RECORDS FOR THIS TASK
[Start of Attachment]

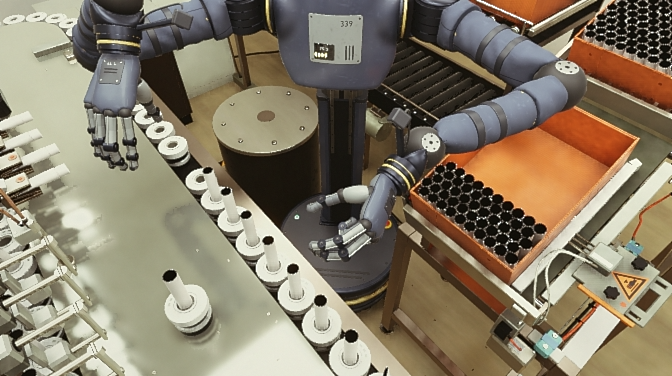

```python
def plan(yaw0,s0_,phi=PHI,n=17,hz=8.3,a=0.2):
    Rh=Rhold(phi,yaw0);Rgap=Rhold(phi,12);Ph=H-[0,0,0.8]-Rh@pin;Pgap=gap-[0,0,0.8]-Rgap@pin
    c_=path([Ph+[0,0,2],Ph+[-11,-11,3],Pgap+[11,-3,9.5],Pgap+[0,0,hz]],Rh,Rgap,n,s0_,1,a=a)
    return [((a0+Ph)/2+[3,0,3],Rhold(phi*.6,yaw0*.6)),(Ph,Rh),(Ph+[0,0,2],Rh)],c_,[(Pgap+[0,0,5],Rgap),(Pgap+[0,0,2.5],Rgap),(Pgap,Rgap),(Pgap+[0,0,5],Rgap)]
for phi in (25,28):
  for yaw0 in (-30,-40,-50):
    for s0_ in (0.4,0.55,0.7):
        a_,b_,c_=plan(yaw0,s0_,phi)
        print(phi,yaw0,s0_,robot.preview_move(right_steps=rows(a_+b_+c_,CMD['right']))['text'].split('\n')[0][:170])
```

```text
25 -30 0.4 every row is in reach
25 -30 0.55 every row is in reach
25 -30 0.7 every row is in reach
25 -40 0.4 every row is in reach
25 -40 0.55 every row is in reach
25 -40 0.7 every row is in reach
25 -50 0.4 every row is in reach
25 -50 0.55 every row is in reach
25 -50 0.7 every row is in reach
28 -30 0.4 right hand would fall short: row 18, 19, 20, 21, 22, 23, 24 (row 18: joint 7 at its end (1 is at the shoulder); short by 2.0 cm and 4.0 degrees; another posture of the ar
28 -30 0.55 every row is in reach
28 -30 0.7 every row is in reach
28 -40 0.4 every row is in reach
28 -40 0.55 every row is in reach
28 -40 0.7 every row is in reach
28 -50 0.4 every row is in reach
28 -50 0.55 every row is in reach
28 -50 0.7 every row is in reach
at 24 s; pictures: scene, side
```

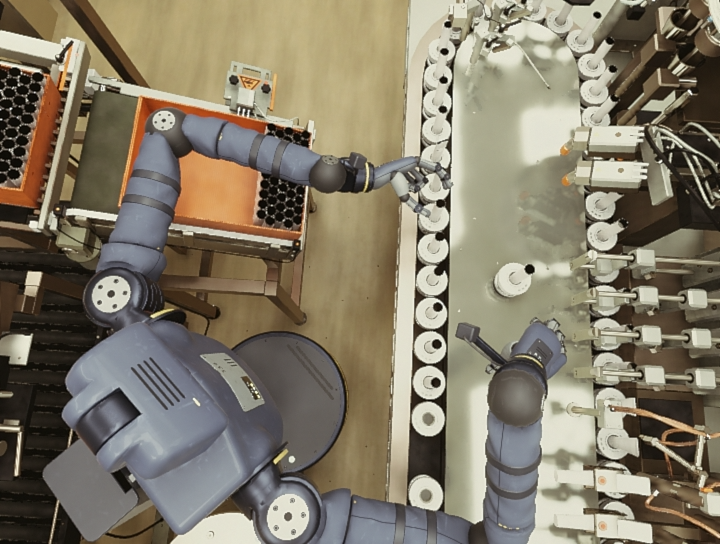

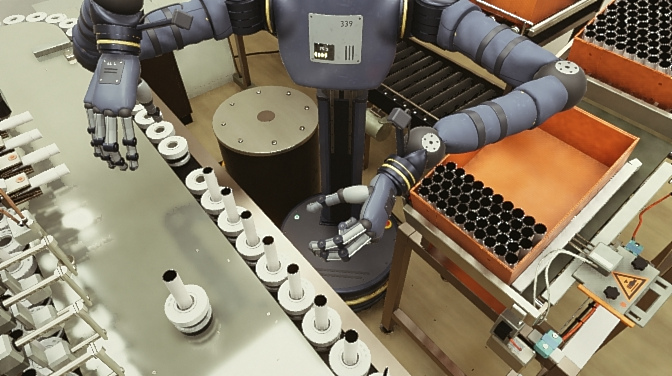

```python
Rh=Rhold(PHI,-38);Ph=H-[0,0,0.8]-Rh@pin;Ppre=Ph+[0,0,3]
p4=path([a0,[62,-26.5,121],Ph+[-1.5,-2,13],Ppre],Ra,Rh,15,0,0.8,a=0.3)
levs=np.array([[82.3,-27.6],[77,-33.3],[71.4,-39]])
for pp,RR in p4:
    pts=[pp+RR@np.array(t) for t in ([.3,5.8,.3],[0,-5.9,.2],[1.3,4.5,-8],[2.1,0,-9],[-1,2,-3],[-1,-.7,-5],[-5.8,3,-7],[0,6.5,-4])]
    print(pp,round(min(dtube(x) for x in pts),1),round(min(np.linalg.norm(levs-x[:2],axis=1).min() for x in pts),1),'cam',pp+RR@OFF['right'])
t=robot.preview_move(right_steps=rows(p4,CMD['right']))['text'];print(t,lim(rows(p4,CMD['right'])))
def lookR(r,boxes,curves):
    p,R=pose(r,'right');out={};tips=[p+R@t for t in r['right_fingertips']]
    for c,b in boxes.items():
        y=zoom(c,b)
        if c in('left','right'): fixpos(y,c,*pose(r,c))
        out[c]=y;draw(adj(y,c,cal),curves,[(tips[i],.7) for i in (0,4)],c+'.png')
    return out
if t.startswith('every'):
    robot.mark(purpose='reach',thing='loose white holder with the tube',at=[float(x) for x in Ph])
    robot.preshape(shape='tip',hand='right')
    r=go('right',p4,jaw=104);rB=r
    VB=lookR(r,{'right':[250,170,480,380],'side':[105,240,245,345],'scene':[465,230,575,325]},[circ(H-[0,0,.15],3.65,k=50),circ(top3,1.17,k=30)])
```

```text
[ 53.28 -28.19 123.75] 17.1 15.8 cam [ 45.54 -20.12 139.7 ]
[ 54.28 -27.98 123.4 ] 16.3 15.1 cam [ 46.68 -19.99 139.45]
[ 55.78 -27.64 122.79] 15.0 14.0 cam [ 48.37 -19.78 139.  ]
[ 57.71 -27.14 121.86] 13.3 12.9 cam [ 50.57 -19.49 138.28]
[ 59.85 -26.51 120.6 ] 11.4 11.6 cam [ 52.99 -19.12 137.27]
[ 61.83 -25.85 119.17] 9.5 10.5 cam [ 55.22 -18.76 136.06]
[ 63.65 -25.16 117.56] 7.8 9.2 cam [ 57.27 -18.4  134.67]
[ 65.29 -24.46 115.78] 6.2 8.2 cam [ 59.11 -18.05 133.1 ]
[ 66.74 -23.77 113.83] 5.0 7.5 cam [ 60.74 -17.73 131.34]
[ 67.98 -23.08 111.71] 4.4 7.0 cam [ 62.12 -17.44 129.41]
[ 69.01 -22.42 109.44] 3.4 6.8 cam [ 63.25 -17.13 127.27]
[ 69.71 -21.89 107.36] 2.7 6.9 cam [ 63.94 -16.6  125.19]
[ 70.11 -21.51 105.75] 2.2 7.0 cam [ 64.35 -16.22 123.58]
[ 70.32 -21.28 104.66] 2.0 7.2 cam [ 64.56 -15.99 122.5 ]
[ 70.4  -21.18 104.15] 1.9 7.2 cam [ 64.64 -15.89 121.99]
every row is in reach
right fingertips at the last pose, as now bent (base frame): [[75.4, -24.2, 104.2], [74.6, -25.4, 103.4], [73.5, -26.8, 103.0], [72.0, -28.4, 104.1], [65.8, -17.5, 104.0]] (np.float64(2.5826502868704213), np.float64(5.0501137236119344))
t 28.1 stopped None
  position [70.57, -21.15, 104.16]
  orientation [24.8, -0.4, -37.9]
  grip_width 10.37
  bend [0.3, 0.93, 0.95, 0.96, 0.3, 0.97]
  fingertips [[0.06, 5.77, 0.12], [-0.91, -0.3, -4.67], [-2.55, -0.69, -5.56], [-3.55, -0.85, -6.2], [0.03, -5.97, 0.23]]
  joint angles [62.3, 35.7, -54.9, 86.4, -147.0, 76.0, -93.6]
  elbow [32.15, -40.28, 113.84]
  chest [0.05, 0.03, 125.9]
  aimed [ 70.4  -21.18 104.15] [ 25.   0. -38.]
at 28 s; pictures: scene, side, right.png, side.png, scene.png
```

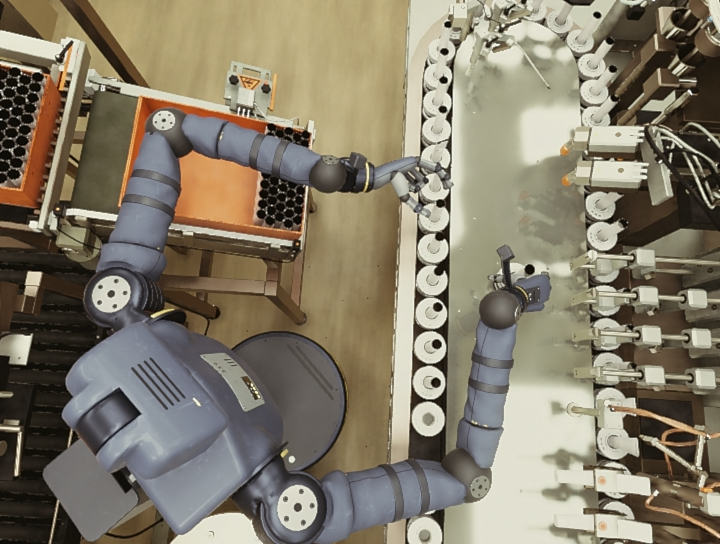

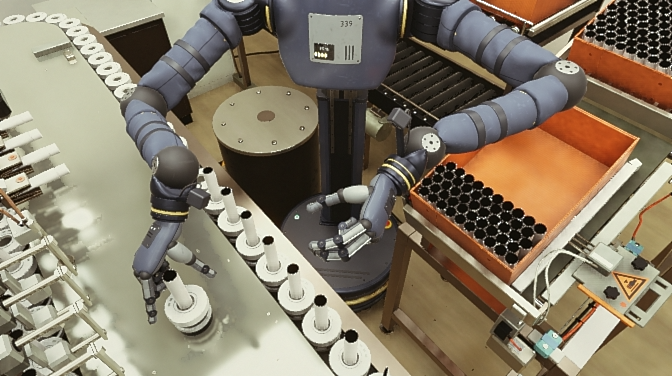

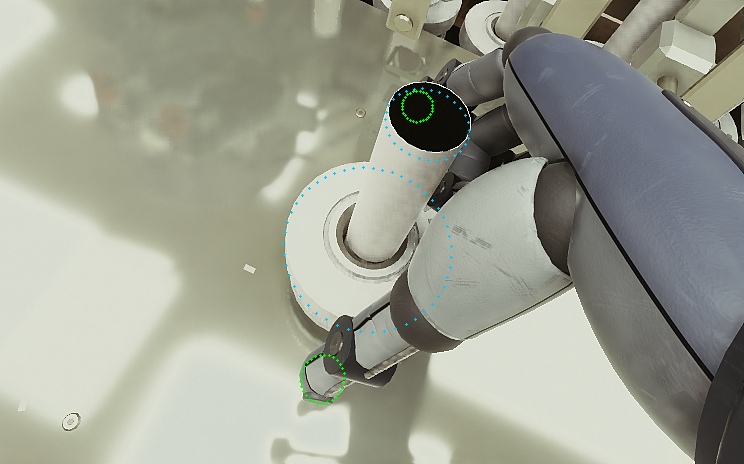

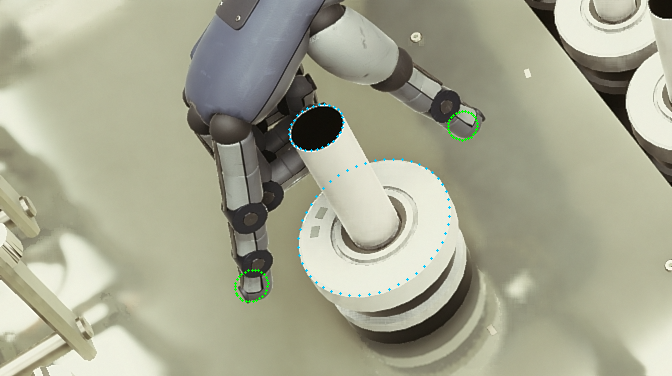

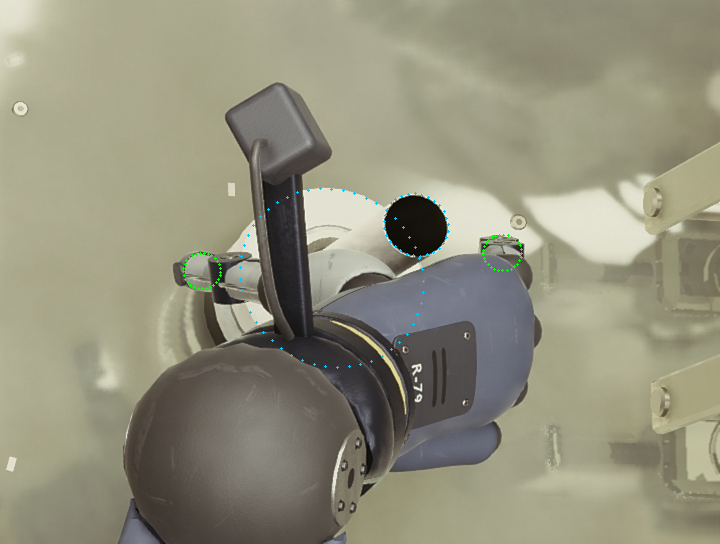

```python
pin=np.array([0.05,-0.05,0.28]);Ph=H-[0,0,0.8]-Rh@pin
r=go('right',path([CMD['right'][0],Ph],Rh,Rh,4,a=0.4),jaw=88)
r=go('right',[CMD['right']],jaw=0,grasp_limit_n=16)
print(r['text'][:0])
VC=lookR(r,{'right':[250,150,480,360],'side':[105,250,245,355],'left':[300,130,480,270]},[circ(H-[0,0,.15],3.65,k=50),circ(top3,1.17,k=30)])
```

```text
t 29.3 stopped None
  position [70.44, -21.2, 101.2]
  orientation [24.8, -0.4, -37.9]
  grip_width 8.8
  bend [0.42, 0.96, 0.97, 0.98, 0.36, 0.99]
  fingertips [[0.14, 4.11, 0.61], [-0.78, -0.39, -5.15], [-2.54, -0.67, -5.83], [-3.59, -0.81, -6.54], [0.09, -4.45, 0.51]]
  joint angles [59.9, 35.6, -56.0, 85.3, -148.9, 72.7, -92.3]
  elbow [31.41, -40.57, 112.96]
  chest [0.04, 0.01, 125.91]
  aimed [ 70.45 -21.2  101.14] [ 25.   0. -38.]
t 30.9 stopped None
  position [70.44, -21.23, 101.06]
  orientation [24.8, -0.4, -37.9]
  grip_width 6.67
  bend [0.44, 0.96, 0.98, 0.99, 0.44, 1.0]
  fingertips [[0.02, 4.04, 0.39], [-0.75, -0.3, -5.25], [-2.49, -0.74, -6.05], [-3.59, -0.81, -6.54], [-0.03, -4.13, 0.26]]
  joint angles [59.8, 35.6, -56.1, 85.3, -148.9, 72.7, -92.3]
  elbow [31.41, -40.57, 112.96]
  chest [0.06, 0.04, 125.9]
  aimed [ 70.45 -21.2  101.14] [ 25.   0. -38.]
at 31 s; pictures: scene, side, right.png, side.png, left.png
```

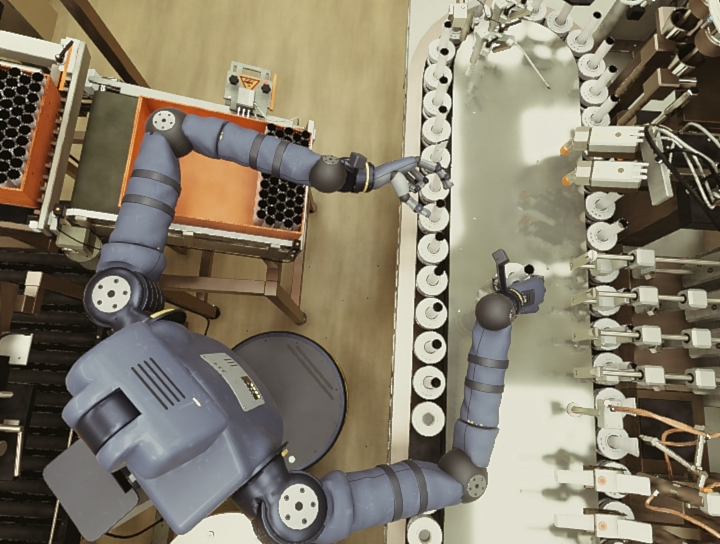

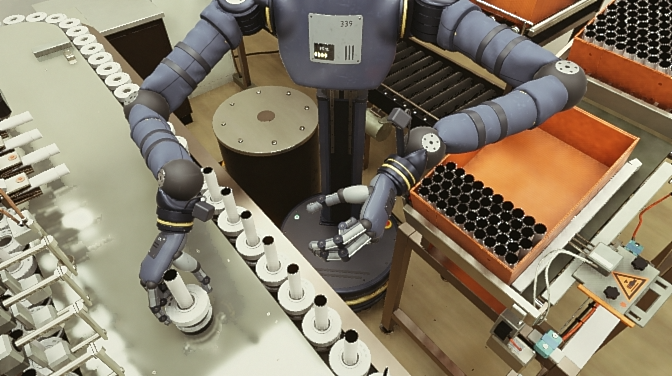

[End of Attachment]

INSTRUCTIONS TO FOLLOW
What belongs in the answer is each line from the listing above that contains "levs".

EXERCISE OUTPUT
levs=np.array([[82.3,-27.6],[77,-33.3],[71.4,-39]])
    print(pp,round(min(dtube(x) for x in pts),1),round(min(np.linalg.norm(levs-x[:2],axis=1).min() for x in pts),1),'cam',pp+RR@OFF['right'])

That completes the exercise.